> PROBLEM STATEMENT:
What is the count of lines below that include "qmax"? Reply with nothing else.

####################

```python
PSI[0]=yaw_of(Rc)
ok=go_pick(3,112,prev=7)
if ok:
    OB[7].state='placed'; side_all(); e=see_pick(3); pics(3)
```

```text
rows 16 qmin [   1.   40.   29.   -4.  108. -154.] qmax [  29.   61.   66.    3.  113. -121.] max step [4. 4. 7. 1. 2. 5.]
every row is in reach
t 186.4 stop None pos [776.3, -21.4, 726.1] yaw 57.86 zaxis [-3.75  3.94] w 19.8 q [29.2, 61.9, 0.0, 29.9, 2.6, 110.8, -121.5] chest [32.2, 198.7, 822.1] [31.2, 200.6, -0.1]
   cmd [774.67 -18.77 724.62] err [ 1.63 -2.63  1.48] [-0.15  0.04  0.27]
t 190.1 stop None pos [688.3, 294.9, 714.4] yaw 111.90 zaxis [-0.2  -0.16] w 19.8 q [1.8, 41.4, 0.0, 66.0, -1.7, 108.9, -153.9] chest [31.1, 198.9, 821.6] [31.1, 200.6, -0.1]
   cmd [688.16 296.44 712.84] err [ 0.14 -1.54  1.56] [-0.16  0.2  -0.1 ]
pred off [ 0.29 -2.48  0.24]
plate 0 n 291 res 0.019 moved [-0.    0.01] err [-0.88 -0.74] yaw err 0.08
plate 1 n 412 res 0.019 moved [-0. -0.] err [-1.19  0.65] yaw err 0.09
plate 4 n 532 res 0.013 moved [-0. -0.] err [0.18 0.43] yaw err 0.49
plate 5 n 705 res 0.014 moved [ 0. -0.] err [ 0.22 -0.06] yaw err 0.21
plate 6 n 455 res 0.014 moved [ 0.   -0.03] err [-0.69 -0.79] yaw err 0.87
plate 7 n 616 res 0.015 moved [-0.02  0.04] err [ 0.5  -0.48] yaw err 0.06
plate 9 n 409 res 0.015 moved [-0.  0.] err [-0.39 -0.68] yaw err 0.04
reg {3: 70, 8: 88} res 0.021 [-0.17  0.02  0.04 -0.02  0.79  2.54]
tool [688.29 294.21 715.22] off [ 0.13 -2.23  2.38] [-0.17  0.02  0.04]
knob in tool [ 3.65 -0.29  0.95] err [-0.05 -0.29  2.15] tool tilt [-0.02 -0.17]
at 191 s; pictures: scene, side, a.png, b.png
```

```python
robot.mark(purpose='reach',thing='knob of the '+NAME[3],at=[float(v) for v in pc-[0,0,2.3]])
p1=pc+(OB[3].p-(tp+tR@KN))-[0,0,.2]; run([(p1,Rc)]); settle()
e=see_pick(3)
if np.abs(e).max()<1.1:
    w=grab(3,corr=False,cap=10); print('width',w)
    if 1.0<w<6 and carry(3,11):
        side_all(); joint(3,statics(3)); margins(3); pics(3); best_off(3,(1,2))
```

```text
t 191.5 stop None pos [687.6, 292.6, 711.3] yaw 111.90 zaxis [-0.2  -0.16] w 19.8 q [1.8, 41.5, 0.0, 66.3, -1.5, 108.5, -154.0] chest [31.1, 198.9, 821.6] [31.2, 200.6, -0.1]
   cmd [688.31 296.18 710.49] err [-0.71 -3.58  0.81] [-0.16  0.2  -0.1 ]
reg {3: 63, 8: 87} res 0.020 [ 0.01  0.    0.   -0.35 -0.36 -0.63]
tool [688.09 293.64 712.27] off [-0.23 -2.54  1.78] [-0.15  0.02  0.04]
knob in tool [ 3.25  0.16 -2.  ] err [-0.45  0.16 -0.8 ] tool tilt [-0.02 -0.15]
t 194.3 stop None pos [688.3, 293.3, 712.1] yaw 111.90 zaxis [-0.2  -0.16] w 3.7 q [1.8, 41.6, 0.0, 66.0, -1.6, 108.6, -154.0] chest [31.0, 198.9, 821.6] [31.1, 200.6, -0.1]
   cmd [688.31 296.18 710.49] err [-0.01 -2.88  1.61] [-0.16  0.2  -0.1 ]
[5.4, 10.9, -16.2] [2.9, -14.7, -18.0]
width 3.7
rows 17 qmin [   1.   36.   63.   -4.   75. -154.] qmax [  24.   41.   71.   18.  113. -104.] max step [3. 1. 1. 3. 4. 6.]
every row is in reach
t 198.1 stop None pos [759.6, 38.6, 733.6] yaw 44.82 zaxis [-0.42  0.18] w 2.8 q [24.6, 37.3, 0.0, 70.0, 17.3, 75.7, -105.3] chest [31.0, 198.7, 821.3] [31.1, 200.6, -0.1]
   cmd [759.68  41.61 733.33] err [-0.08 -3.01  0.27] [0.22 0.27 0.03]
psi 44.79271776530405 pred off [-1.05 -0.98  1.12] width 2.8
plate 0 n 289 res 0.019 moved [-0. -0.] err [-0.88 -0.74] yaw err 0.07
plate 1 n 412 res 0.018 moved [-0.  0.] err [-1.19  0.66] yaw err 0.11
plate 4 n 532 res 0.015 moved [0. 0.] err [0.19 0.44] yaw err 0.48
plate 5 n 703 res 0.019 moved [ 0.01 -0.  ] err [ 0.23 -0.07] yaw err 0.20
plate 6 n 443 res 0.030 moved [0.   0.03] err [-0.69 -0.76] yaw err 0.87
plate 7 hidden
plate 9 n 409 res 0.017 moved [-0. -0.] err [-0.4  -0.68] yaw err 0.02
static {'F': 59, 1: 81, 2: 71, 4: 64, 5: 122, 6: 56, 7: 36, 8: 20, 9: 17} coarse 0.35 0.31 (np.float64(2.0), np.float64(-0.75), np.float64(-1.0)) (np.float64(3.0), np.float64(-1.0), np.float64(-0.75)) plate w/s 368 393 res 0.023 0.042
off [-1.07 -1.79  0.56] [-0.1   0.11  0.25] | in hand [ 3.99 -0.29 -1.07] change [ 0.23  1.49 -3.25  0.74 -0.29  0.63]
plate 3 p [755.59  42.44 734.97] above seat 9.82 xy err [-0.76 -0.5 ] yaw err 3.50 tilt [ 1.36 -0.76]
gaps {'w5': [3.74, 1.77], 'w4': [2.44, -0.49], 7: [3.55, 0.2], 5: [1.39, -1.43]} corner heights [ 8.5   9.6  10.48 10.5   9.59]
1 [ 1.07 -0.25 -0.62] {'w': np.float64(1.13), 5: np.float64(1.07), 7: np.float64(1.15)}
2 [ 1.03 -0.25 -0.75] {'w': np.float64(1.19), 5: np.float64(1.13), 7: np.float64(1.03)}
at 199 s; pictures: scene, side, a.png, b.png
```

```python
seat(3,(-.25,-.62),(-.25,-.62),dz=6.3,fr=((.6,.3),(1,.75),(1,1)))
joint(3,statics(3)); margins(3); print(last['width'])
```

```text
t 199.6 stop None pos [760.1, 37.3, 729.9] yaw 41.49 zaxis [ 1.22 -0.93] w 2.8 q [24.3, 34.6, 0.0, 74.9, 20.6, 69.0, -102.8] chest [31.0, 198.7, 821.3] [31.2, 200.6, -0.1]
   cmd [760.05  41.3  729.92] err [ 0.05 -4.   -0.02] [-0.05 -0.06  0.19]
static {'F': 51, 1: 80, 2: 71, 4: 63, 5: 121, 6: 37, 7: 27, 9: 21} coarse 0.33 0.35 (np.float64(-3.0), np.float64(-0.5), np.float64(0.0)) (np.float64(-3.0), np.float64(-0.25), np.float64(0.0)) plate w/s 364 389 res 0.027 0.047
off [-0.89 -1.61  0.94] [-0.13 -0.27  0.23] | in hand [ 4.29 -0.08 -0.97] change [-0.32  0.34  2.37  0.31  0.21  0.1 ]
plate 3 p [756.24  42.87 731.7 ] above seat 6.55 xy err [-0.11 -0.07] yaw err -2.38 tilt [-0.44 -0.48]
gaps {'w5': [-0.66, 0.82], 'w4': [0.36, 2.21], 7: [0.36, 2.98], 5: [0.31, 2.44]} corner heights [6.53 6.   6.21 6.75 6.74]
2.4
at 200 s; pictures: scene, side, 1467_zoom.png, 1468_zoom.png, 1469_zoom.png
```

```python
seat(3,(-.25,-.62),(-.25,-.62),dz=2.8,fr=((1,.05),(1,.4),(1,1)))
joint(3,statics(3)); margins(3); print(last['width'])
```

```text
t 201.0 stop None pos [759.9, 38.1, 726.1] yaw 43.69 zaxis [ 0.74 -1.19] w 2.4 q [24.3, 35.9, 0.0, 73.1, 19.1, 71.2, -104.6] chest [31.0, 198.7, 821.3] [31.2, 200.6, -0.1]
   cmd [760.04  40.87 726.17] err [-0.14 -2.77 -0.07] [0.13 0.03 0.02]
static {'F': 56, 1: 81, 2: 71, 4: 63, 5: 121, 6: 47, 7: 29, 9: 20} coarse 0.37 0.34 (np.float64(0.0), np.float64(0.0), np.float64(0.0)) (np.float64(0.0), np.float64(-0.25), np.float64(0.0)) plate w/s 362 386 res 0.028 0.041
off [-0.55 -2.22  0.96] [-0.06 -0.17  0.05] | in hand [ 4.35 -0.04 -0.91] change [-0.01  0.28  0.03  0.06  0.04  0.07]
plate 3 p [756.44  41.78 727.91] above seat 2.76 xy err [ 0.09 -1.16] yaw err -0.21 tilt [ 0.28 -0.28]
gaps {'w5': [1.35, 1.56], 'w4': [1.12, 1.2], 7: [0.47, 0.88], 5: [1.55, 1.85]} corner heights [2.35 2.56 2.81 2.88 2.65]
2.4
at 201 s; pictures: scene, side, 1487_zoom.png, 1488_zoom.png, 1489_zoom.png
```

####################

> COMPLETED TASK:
2